Friday, October 23, 2009

Palms and Bread

I'm not sure if these are palm trees, but they will have to do. Why palms?
Because my tea for today is the Palm Court Blend from Harney Teas.
The Palm Court is one of the places to have tea in NYC. It is at the Plaza Hotel and is, indeed, very ritzy. This tea was blended for them. Think of Cary Grant, Hugh Grant as a tea date.
When I opened the package the tea had a very pleasant winey tobaccoey scent. The leaves were, of course, mixed, from small to large. I brewed it for 3.5 minutes at 212. Sadly, the taste of the tea , while quite good, was not any sort of a stand out. Pleasant, but bland. The second cup was a bit more definitive, but still on the bland side. Somehow I can see it at a very snazzy place, where the emphasis is not on what you are drinking but on seeing and being seen, so a "background tea" would be just the thing.

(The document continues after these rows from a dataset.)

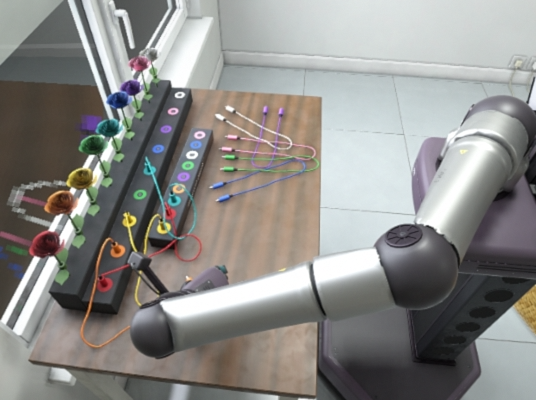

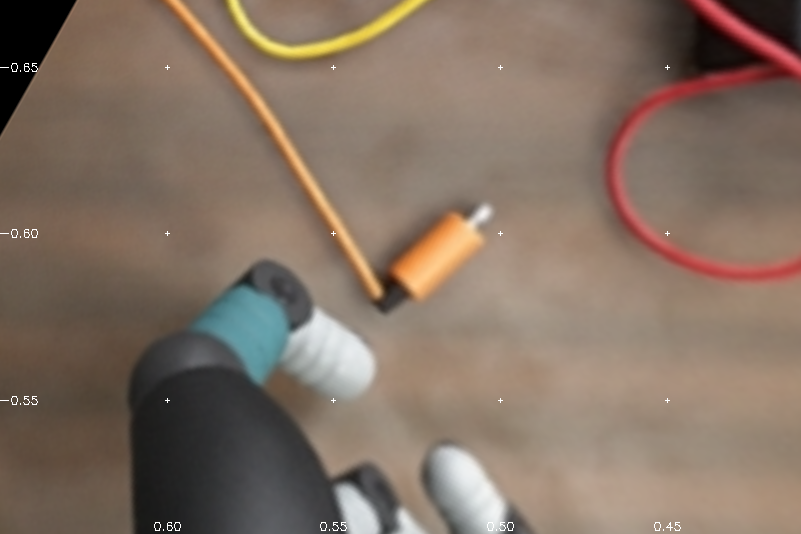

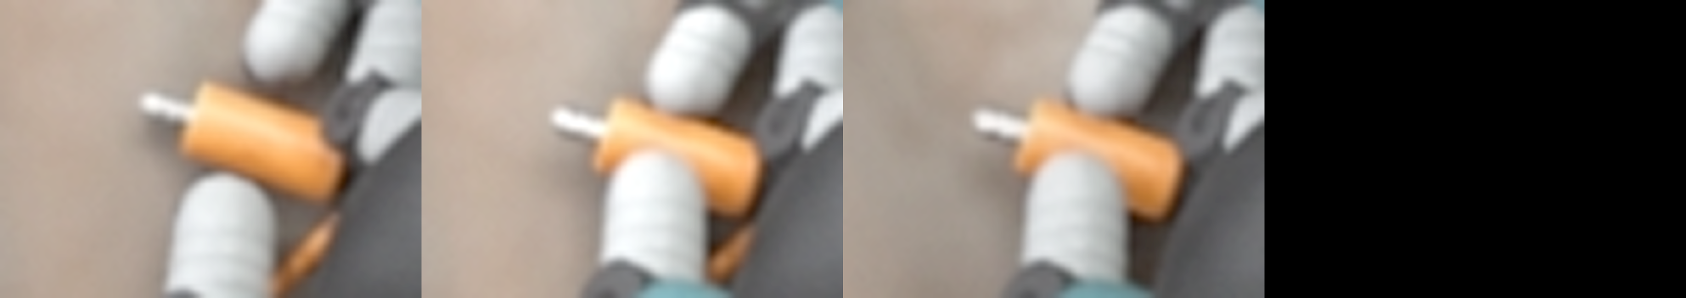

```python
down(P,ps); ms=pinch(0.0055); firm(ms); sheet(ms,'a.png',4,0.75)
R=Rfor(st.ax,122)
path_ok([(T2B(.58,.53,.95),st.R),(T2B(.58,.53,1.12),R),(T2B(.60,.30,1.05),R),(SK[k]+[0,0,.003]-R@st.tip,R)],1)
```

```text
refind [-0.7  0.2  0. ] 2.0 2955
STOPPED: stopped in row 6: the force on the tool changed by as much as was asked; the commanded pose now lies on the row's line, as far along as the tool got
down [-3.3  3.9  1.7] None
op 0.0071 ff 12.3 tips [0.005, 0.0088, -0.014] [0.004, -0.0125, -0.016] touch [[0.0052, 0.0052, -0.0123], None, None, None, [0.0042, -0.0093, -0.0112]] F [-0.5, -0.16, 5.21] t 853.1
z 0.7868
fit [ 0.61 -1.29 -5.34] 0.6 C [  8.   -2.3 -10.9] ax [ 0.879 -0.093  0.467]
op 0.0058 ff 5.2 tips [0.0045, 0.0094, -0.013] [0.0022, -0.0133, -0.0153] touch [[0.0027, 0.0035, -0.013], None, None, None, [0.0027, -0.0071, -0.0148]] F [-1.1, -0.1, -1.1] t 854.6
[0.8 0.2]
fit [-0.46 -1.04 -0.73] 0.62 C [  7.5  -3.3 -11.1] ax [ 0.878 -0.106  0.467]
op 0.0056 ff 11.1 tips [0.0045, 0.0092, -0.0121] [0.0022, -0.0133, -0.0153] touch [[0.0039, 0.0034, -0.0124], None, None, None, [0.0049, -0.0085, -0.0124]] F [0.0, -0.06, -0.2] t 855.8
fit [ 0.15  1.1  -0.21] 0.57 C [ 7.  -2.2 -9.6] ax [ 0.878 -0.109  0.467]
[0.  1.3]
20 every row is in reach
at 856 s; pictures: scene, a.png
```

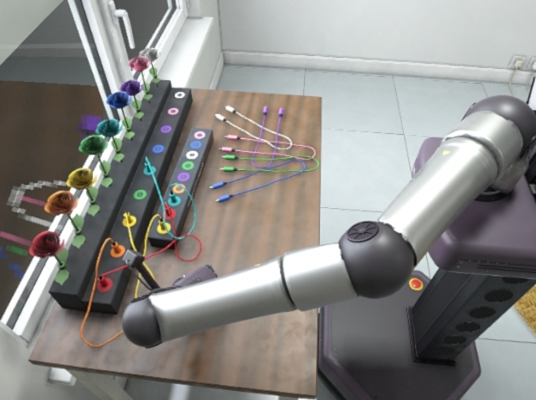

I was reading the T Ching blog today www.tching.com and there was a nice article about pairing bread and tea. I am lucky enough to have friends from many parts of the world and it is always amazing to me how something as simple as water, flour and yeast can be so different in so many places. Just the simple addition of corn to the mix makes for an even headier variety. We had some friends from Guatemala staying with us and Maria tried to teach me to make corn tortillas. When we finished and had a stack for lunch, it was obvious whose was whose. Hers were all perfectly round and all the same size. Mine were the intermittent frills in the stack. But I could see that one could learn to do this and homemade tortillas are absolutely wonderful. I won't go into the many sorts of Indian bread there are, but they are all delicious, and good Italian bread.... And I am not even hungry!
The photo is of a very tiny round church in Forio, Ischia, Italy. If there were 50 people in it, it would feel very crowded.